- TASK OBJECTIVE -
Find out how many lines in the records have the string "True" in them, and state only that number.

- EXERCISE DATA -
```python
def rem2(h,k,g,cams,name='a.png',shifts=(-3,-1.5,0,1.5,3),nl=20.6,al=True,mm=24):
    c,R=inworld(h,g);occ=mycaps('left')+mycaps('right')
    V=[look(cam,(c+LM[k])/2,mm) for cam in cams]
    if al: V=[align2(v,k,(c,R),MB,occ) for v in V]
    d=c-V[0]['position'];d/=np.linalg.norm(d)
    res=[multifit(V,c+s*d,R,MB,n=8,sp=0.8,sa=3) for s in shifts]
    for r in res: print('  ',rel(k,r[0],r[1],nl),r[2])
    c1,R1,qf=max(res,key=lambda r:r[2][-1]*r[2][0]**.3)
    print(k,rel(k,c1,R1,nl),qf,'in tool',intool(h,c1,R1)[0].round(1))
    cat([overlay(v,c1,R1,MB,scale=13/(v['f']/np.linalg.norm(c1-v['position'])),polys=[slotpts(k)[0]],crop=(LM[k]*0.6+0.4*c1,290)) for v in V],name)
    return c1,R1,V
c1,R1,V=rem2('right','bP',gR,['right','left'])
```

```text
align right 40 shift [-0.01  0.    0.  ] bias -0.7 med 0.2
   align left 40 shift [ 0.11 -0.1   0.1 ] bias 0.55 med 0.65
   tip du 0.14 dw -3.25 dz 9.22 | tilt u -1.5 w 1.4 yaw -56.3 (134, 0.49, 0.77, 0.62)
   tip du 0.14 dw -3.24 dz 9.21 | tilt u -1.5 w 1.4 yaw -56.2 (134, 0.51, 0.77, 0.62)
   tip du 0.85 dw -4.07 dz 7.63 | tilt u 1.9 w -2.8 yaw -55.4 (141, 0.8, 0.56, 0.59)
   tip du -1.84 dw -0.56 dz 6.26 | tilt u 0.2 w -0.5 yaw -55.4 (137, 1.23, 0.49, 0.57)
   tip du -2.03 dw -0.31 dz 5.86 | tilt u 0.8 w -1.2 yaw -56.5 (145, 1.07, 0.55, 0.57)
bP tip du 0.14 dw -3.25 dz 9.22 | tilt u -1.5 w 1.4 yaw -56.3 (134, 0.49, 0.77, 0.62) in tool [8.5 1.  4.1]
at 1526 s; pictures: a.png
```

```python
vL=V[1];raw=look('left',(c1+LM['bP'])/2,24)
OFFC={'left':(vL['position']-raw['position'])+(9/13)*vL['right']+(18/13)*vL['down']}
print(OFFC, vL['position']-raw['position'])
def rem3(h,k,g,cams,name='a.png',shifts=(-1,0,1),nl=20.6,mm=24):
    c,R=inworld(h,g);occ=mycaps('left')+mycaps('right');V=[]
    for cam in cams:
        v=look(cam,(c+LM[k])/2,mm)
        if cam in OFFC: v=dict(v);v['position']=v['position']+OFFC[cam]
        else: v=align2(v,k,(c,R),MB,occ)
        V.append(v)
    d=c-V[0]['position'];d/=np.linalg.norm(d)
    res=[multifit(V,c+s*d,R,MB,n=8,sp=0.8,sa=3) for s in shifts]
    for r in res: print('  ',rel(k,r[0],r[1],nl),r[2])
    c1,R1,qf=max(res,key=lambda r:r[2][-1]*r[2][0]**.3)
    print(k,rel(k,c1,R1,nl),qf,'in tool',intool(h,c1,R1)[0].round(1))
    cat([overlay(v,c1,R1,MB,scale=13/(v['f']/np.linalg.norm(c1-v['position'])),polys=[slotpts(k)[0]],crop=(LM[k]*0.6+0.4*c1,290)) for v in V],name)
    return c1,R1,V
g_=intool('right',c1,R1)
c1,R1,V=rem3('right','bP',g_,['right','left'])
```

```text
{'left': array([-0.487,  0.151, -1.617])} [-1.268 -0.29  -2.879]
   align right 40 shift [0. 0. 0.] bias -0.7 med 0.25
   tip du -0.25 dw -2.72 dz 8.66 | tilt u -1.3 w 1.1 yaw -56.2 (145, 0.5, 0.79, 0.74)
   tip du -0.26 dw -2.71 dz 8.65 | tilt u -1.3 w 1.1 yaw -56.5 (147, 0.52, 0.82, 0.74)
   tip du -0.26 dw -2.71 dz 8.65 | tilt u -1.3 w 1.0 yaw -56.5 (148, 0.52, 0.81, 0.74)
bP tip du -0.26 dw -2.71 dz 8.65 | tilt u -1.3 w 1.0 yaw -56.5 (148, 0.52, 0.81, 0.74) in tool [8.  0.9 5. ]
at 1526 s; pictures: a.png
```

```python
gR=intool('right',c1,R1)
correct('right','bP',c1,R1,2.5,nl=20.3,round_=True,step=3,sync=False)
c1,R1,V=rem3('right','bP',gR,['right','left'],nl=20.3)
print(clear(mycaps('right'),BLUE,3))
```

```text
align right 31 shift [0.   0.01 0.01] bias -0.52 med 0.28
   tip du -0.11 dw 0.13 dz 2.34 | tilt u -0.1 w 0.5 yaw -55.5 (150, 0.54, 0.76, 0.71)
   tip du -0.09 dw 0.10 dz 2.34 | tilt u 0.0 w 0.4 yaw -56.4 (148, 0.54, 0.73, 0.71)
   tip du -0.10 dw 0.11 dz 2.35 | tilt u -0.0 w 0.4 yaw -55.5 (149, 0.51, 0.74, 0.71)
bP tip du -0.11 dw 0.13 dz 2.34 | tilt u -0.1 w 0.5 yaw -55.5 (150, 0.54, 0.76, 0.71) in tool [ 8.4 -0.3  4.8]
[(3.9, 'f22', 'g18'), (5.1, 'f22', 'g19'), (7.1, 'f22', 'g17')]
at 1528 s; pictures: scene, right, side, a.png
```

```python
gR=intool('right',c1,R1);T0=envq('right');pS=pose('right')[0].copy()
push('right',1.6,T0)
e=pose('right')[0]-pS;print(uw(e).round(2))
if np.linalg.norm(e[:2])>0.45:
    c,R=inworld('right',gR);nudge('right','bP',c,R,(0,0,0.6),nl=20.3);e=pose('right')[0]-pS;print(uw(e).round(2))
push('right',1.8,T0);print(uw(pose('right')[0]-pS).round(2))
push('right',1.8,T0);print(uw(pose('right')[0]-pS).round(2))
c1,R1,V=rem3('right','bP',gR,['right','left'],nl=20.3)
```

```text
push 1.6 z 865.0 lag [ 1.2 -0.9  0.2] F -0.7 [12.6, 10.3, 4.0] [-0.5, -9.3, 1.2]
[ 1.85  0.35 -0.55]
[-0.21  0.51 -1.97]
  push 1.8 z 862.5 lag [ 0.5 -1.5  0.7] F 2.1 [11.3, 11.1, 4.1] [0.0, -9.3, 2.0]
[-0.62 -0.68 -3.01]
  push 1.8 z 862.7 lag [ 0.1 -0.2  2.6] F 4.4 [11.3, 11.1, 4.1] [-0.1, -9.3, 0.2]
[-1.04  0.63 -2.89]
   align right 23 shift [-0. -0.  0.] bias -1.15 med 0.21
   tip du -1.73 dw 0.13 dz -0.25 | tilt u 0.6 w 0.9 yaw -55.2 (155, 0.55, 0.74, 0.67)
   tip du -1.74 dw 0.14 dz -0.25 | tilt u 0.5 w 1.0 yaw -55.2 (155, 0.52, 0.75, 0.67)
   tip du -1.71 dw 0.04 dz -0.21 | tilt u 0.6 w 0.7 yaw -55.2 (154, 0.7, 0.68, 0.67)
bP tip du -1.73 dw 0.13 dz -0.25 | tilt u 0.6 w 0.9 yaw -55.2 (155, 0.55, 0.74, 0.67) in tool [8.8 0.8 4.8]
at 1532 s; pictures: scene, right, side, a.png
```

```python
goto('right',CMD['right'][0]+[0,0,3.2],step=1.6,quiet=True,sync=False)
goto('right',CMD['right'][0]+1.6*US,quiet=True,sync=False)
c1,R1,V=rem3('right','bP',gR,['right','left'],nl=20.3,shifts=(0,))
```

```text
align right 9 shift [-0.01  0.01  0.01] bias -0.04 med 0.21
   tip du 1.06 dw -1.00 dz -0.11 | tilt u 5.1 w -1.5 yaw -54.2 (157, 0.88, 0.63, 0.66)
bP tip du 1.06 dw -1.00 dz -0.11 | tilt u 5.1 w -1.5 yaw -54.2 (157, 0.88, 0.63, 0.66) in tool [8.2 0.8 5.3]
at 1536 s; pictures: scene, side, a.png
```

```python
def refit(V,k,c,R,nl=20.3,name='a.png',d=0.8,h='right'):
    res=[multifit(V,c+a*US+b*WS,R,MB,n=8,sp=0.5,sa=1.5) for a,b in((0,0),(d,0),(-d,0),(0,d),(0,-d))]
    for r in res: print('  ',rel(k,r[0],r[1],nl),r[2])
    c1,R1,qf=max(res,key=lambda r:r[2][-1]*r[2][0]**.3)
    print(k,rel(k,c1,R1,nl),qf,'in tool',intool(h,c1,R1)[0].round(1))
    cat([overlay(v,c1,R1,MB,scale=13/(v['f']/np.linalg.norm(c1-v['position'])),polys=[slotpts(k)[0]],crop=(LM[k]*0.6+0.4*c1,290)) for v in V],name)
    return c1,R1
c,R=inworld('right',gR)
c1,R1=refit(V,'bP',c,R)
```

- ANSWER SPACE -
4